What attackers are deploying
Sansec has analysed payloads from active exploitation attempts and identified two primary variants in circulation.
The most common is a GIF89a polyglot webshell dropped as index.php. It authenticates via a cookie value checked against a hardcoded MD5 hash, then accepts arbitrary PHP for execution via eval(base64_decode()). Once installed, the attacker has persistent, authenticated access to execute any code on the server.
A second variant uses a password-protected shell with a different hardcoded hash. Both variants follow the same pattern: a valid image header at the start of the file, followed by a self-contained PHP backdoor.
Since March 23, Sansec has recorded more than 50 distinct IP addresses probing for PolyShell across protected stores. The scanning is automated and indiscriminate - every exposed Magento store is a target.
Affected versions
The unrestricted file upload affects all Magento Open Source and Adobe Commerce stable versions up to and including 2.4.9-alpha2. The fix is present only in 2.4.9-alpha3 and later pre-release builds.
Adobe's patch is catalogued as APSB25-94. However, there is no backported fix for any current production release. Adobe has not announced a timeline for releasing a standalone security patch for supported stable versions.
How to protect your store now
There is no official patch to apply. Until Adobe releases one, store administrators should take the following steps immediately.
Restrict access to the upload directory. The upload destination is pub/media/custom_options/. Your web server should deny all HTTP access to this path. For nginx, confirm that a location block with deny all exists for this directory and is not overridden by a .php$ regex match elsewhere in the configuration. For Apache, verify that an .htaccess file is present and effective. Note that blocking web access prevents execution but does not prevent the upload itself - the malicious file will still be written to disk.
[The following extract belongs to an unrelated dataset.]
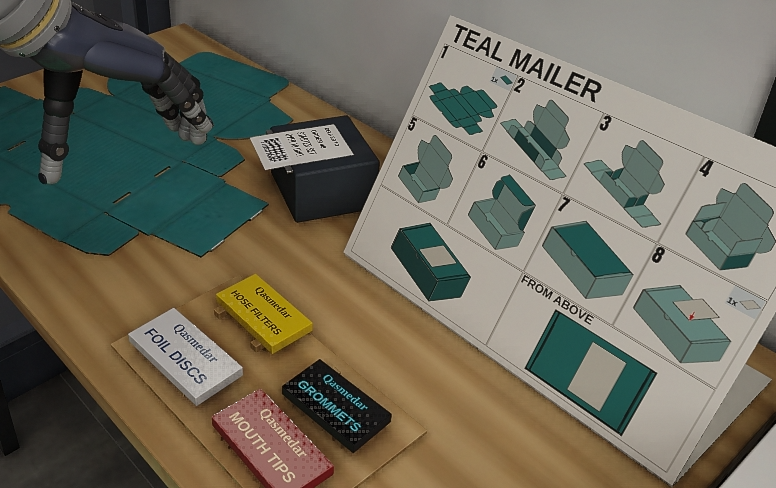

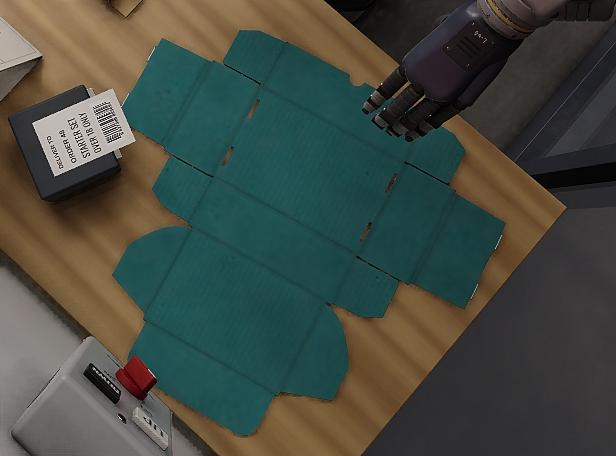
Verify your configuration is actually effective. Many stores run a web server configuration supplied by their hosting provider rather than Magento's recommended setup. Do not assume the block is in place - verify it by attempting to access a test file in that directory directly.
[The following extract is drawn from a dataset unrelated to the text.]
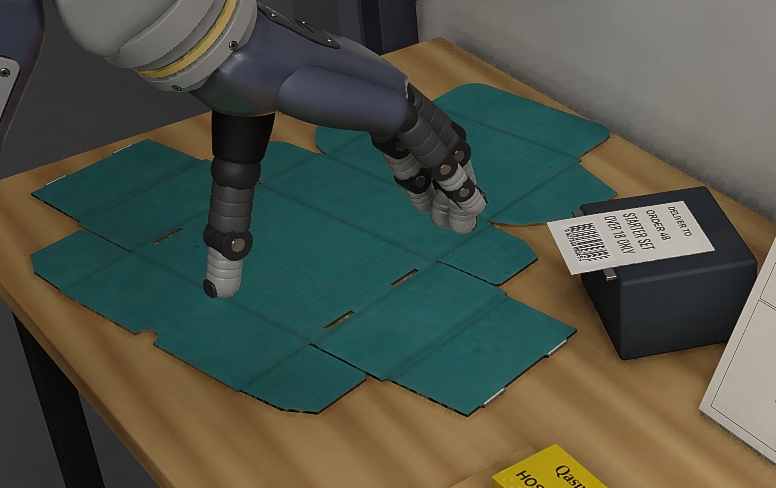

Scan for existing compromise. If your store has been publicly accessible since mid-March, there is a realistic chance an upload attempt has already occurred. Check pub/media/custom_options/ for any files with PHP-compatible extensions or any files with an anomalous creation date. A full malware scan with a tool such as eComscan is advisable.
Monitor for the patch. Watch Adobe's security bulletins for a production release of APSB25-94. When it becomes available, apply it immediately - do not wait for a scheduled maintenance window.
The broader pattern
PolyShell follows a pattern that has become familiar in the Magento ecosystem. The vulnerability sat undetected for years in widely deployed code, the fix arrives in a version that is not yet released to production, and exploitation begins before most store operators are even aware of the issue.
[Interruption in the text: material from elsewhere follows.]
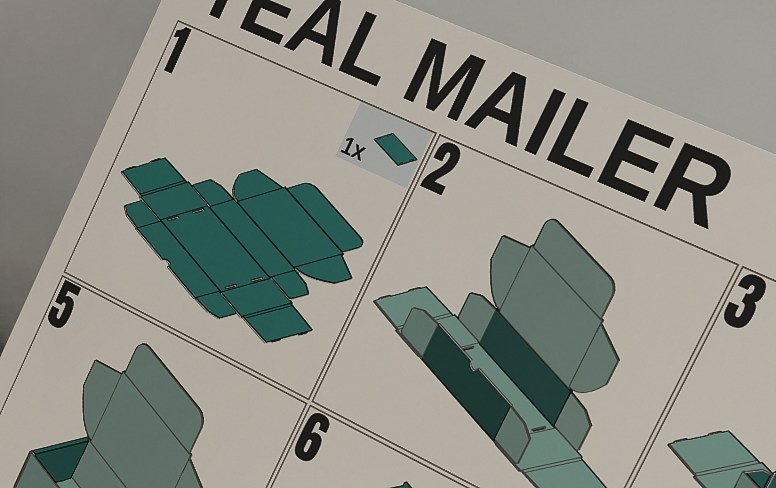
The CosmicSting vulnerability in 2024 followed exactly the same trajectory: disclosed in June, patched in a release that a large proportion of stores had not installed by October when mass exploitation began. The attack surface was identical in one respect - unauthenticated endpoints in the REST API.
For anyone running Magento 2 or Adobe Commerce, the lesson is the same one that keeps repeating. Keeping the platform updated is necessary but not sufficient. Web server configuration needs to be independently verified against Magento's own recommendations, not delegated entirely to a hosting provider. And stores should have a process for detecting compromise, not just for preventing it.
If you are running Magento and are unsure whether your store is protected, check your web server configuration against the guidance above today. This is being actively exploited at scale.